Your Pound is not My Kilo
Kilos, pounds, grams, liters, gallons, feet, kilometers, miles, centimeters. It sounds like a primary math class. One of those confusing classes in which we had to figure out how many miles are 7,200 yards, or how many pints fit into a 5 gallon container. Though now, I suppose tender children also have to learn how many grams 5 ounces are. Most likely as a sop to those who push the metric system's implantation in the United States, which has stubbornly hung on to its version of the British Imperial system long after Britain itself joined the metric community of the world.
That difference in systems created a confusion in my brain when I first moved here. Going with my mother down to Boston's Haymarket on Saturday mornings, she would look for the best offers in pounds. Four pounds of oranges for a dollar, five pounds in the good ol' days, three pounds in latter days of inflation. (Now I believe it's four oranges for a dollar, if the buyer is lucky!) Since I had to carry part of the bags on the days we visited on the Orange Line subway, I knew how much a pound weighed. When we first went shopping for fruit here, I was confused. Kilos were enormous. One kilo was double a pound. Now, I have become accustomed to buying in grams and kilos, but it has taken years of practice and too much fruit being thrown out.
Miles and kilometers are different. Whereas I was conscious that a mile was a long distance to walk while living in Boston, I wasn't a driver in my own right until a few days before moving here. Learning to keep the car at 30 miles per hour was simple in Boston. Learning that 60 kilometers per hour was not such a great speed was easier. I have quickly grown accustomed to kilometers, though I sometimes find myself calculating the miles. I read a long time ago that to convert kilometers to miles, take half the kilometers, add ten percent, and you get the miles. For example, our maximum speed limit is 120kph. Half is 60. Add ten percent of 120, which is 12, and you get 72. 120kph = 72mph. But I only do that out of curiosity. I adjust to the speeds feeling which gears my car tells me to go in. The problem is 30kph, which is the maximum limit in some cities. It's an awkward speed. In third gear, my car is telling me to speed up. In second gear it's telling me to slow down. Eighteen miles per hour is a little too strange.

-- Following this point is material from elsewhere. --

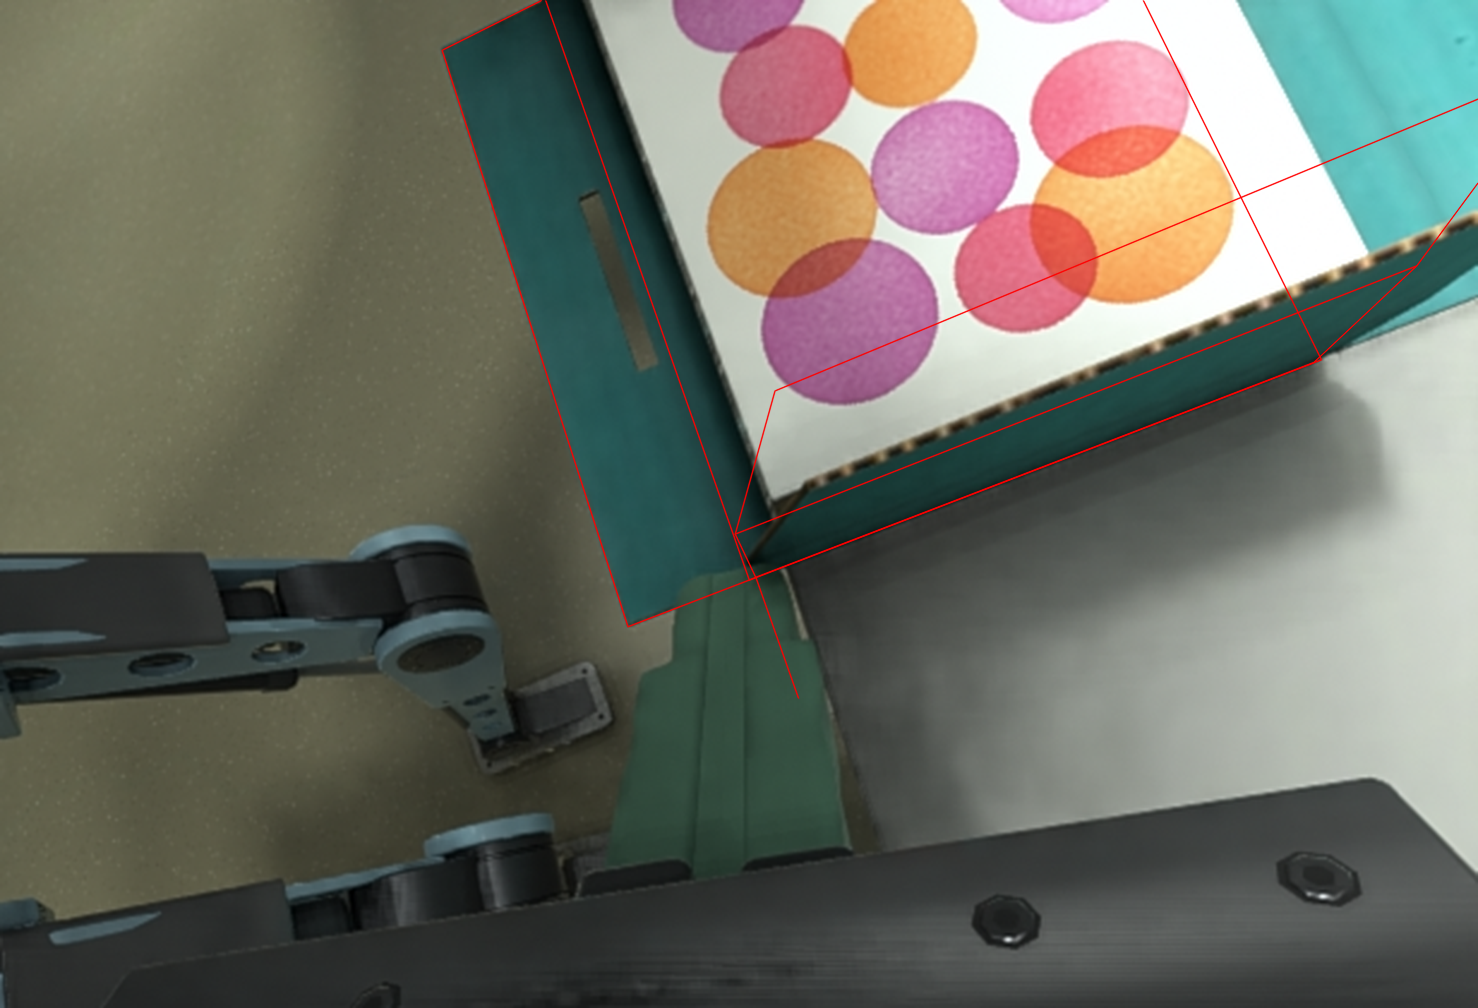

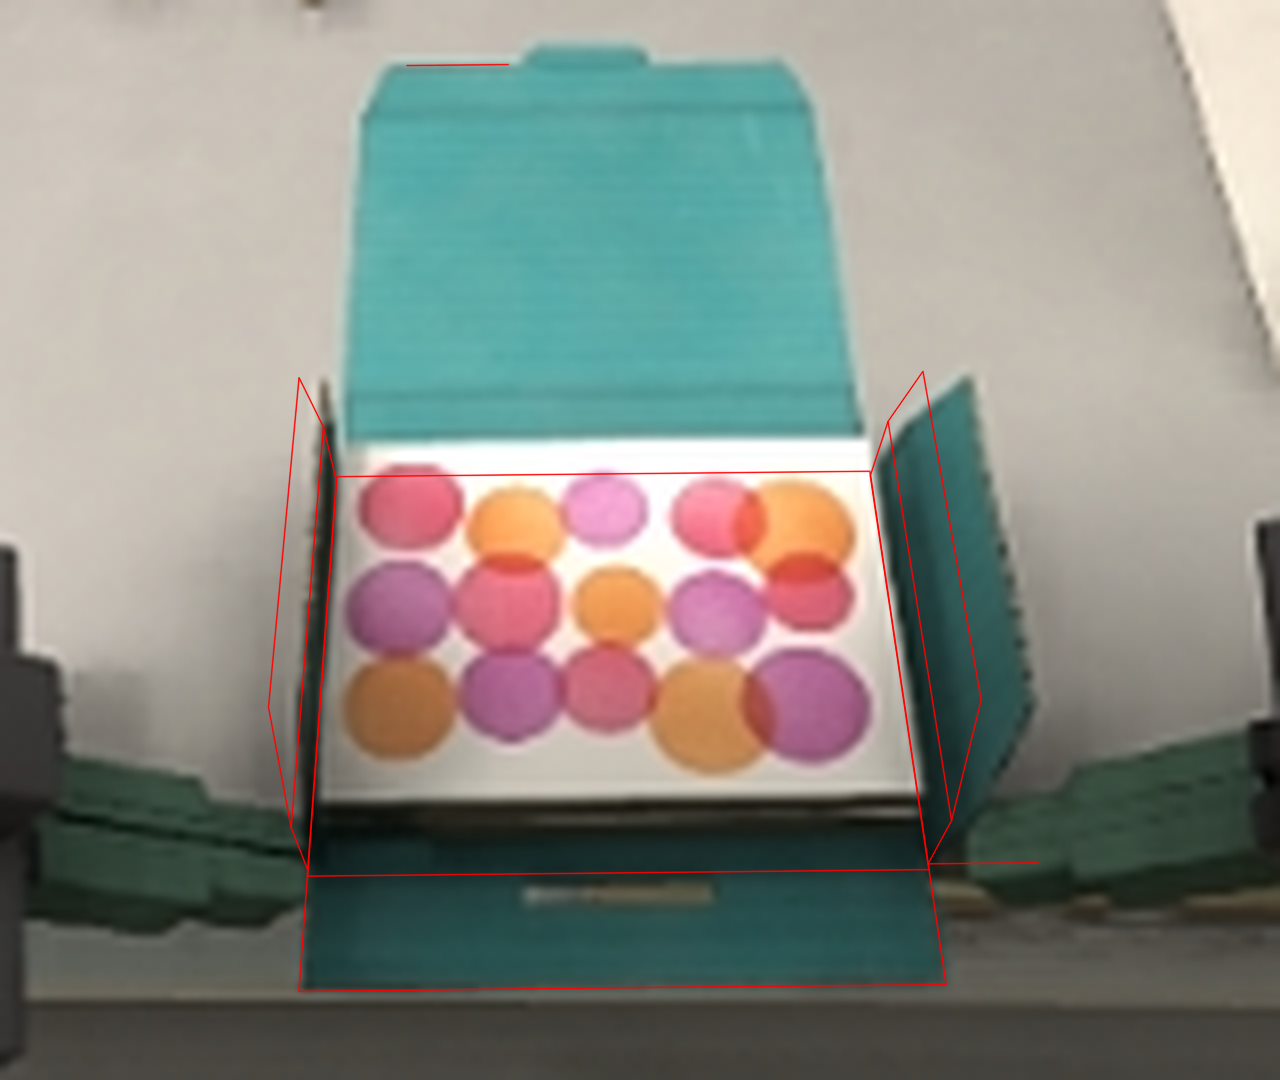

One metric measurement I will never get used to, is centigrade. For some reason, my brain still balks when the forecast says we'll have temperatures of 25º. Despite twenty-five years of experiencing the same feelings at the same temperature, I'm still not sure how much 25º is. Or 15º. Or 32º. That is the only conversion I still keep in my head. Centigrade x 9 / 5 + 32 = Fahrenheit. So, 32ºC x 9 = 288. 288 / 5 = 57.6. 57.6 + 32 = 89.6ºF. Now I know how warm it is. And it's warm enough to go buy an ice cream and find a nice shade to eat it in.
That difference in systems created a confusion in my brain when I first moved here. Going with my mother down to Boston's Haymarket on Saturday mornings, she would look for the best offers in pounds. Four pounds of oranges for a dollar, five pounds in the good ol' days, three pounds in latter days of inflation. (Now I believe it's four oranges for a dollar, if the buyer is lucky!) Since I had to carry part of the bags on the days we visited on the Orange Line subway, I knew how much a pound weighed. When we first went shopping for fruit here, I was confused. Kilos were enormous. One kilo was double a pound. Now, I have become accustomed to buying in grams and kilos, but it has taken years of practice and too much fruit being thrown out.
Miles and kilometers are different. Whereas I was conscious that a mile was a long distance to walk while living in Boston, I wasn't a driver in my own right until a few days before moving here. Learning to keep the car at 30 miles per hour was simple in Boston. Learning that 60 kilometers per hour was not such a great speed was easier. I have quickly grown accustomed to kilometers, though I sometimes find myself calculating the miles. I read a long time ago that to convert kilometers to miles, take half the kilometers, add ten percent, and you get the miles. For example, our maximum speed limit is 120kph. Half is 60. Add ten percent of 120, which is 12, and you get 72. 120kph = 72mph. But I only do that out of curiosity. I adjust to the speeds feeling which gears my car tells me to go in. The problem is 30kph, which is the maximum limit in some cities. It's an awkward speed. In third gear, my car is telling me to speed up. In second gear it's telling me to slow down. Eighteen miles per hour is a little too strange.
One metric measurement I will never get used to, is centigrade. For some reason, my brain still balks when the forecast says we'll have temperatures of 25º. Despite twenty-five years of experiencing the same feelings at the same temperature, I'm still not sure how much 25º is. Or 15º. Or 32º. That is the only conversion I still keep in my head. Centigrade x 9 / 5 + 32 = Fahrenheit. So, 32ºC x 9 = 288. 288 / 5 = 57.6. 57.6 + 32 = 89.6ºF. Now I know how warm it is. And it's warm enough to go buy an ice cream and find a nice shade to eat it in.